The arrival of former Thai prime minister Thaksin Shinawatra as owner was the moment that City fans first began to believe their club might have a chance of catching up. Little did they realize, he was just the warmup man. Shinawatra brought in Sven Goran Eriksson, this being a period when you could do that kind of thing with a straight face, and City roared into the top three as Christmas approached. It didn't last. Having won nine games in the first four months of the season, City won only six in the last six and were walloped 8-1 by Middlesbrough on the last day. Eriksson was sacked and replaced by Mark Hughes. Shinawatra, facing dark allegations of corruption back home in Thailand, had his assets frozen and was later sentenced in absentia to two years imprisonment.

That left the door open for the Abu Dhabi United Group, which was handy as they had several large trucks full of money to reverse into the car park. They snatched Real Madrid's Robinho out of Chelsea's hands so quickly that Robinho himself didn't seem to notice.

"Chelsea made a great proposal and I accepted," he told reporters at his introductory news conference at the Eastlands Stadium.

"Erm...you mean Manchester City, right?" asked a journalist.

"Yeah, Manchester. Sorry!" said Robinho.

In fairness to Robinho, very few people could keep up with what was happening at the club. It was hard to accurately express just how rich the new owners were, a dilemma they helpfully tried to solve by frantically spending more money than anyone had ever spent on a soccer team. Ever. But City finished 10th in the first season of the new era and, only sixth before Christmas 2009, Hughes was fired and replaced by Roberto Mancini.

Mancini laid down foundations. Though he couldn't deliver a top four finish in his first half-season, he did stabilize the club and begin to impose his will on a dressing room full of forthright players, a number of whom had proved their truculence by agitating for moves from their previous employers. The next season, playing his cards carefully, he delivered the FA Cup and, far more importantly, access to the cash trough that is the Champions League. Now he has them on the brink of glory, one game away from regaining the lead at the top of table after a slump in form threatened to destroy the season.

They have worked hard for this, and they have spent harder. Hundreds of millions of pounds have gone on transfer fees, hundreds of millions more on wages. According to The Mirror, the Abu Dhabi United Group's spending crashed through the £1 billion ($1.6B) barrier back in 2010 and, though they've slowed down since then, they still splashed approximately £50 million ($81M) this summer on Sergio Aguero, Gael Clichy and Stefan Savic. The £100 million ($162M) sale of stadium naming rights to Etihad, an airline with close links to the owners, has also caused controversy and is viewed by rival clubs as a sneaky way of trying to sidestep Financial Fair Play regulations.

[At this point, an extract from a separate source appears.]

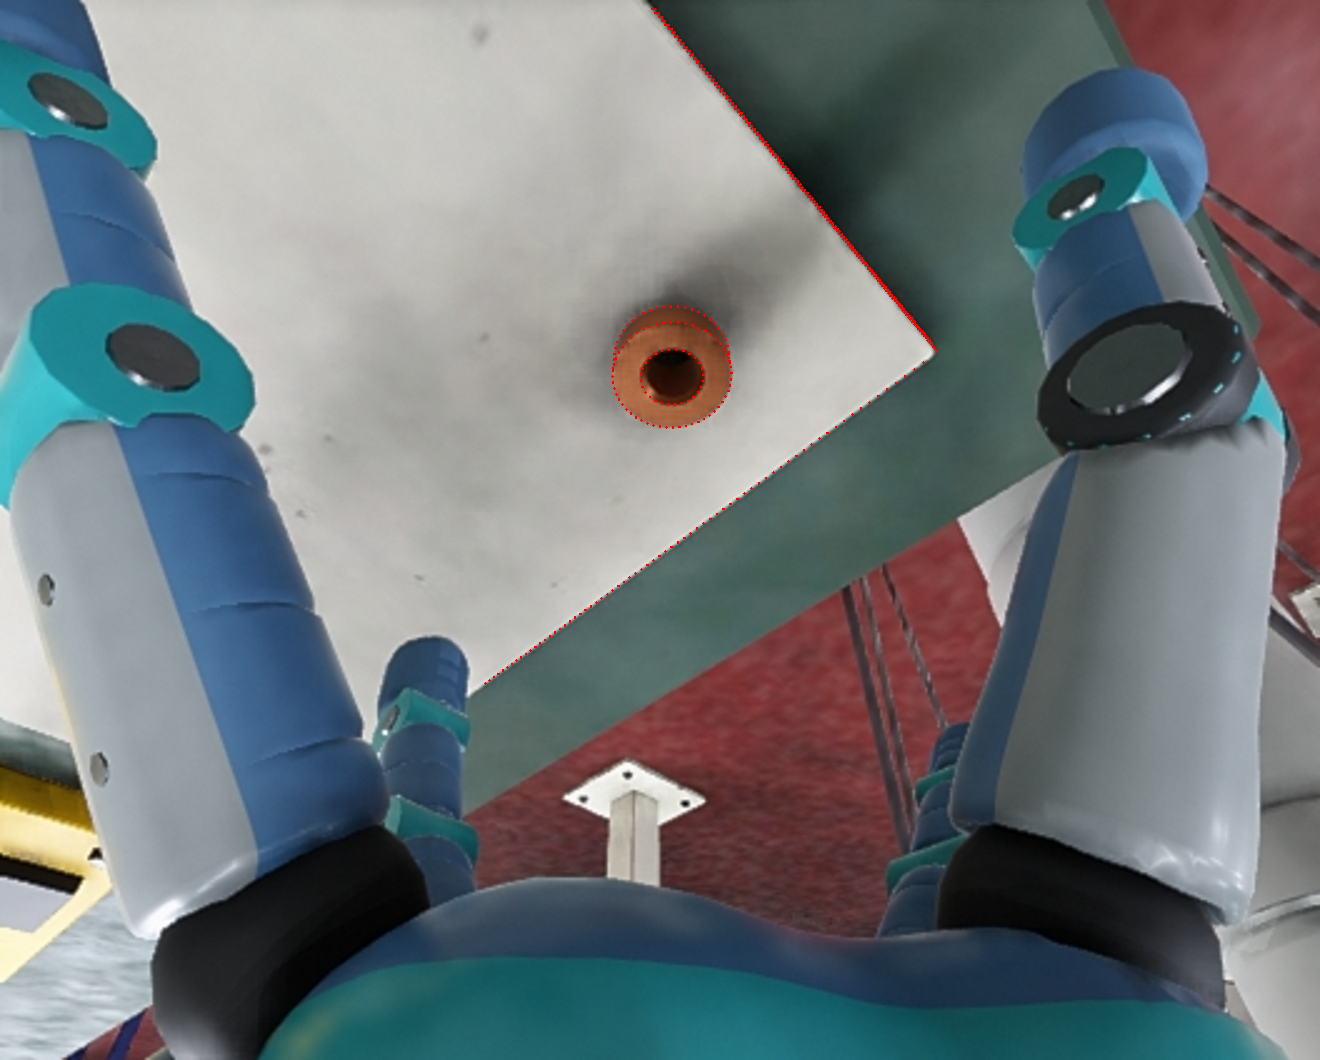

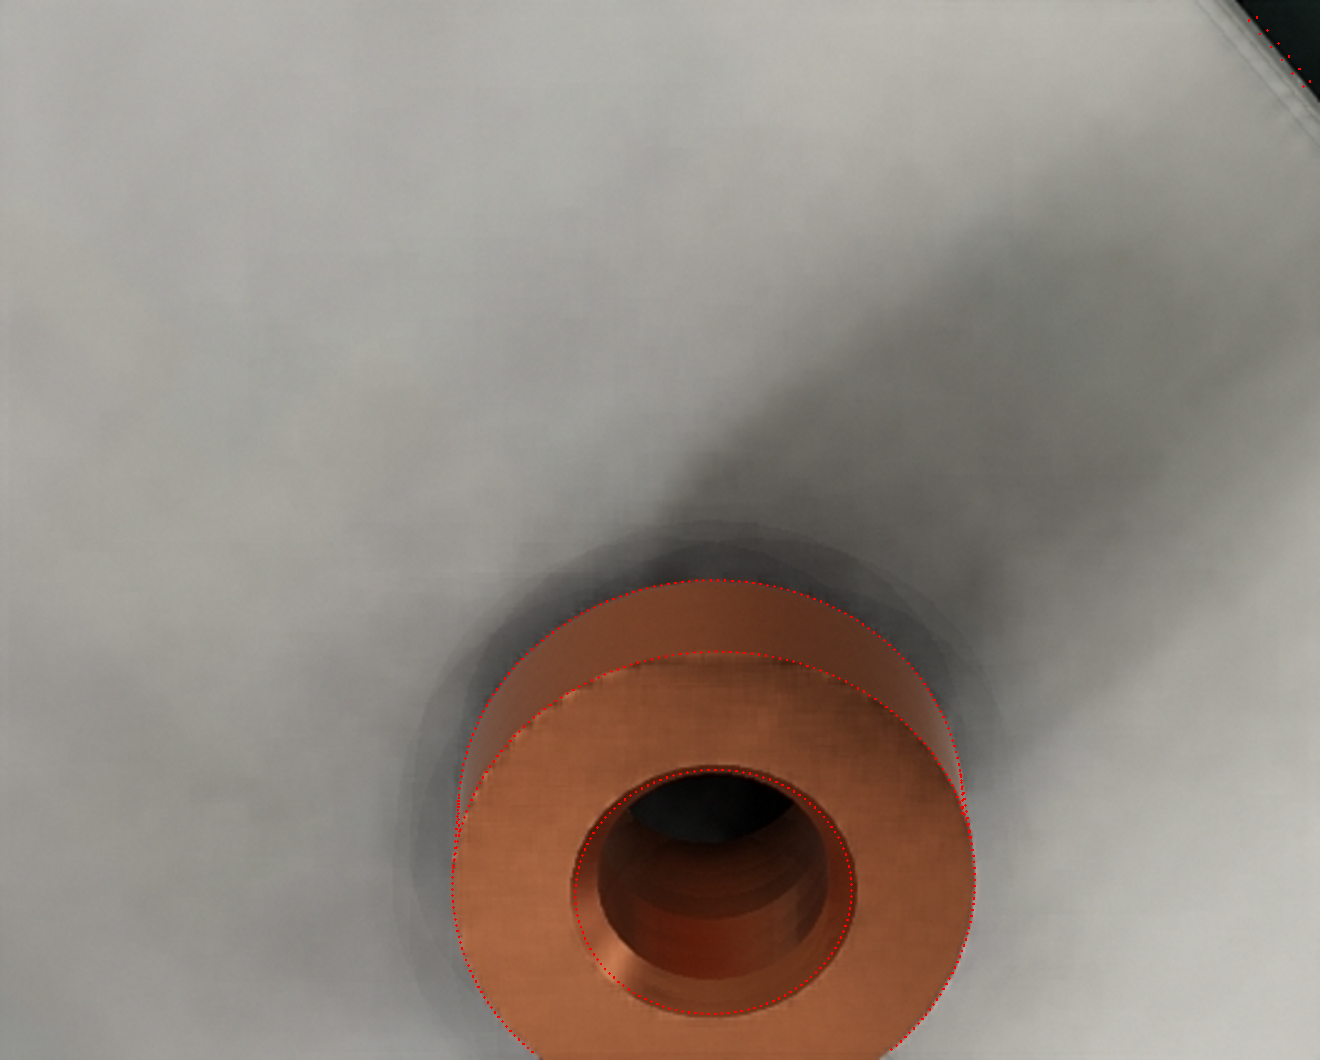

Of course, City fans are swift to point out that United didn't exactly win £30 million ($48M) striker Wayne Rooney in a raffle. They will also remind you that Ferguson's spending in the early years could hardly be described as frugal. Brian McClair and Steve Bruce cost approximately £1.75 million between them in 1987, Mark Hughes a similar amount a year later. The £2.3 million ($3.7M) paid out for Gary Pallister in 1989 was a then British record for a defender, and that's before we get to the likes of Andy Cole (£7M in 1995), Dwight Yorke (£12M in 1998), Ruud van Nistelrooy (£19M in 2001) and Juan Sebastian Veron (£28M in 2001). Nevertheless, the general perception in England and beyond is that City have tried to buy the title.

But while this may look like a battle between new money and a traditional powerhouse, or the early leaders against the resolute champions, for the people of Manchester, it's something far more primal. This is about either holding on to decades of supremacy, or snatching it from their oppressors and beating them around the head with it. This is about bragging rights and dignity, the reception they will be given when they go to work on Monday morning. For the people of Manchester, this match is purely about pride.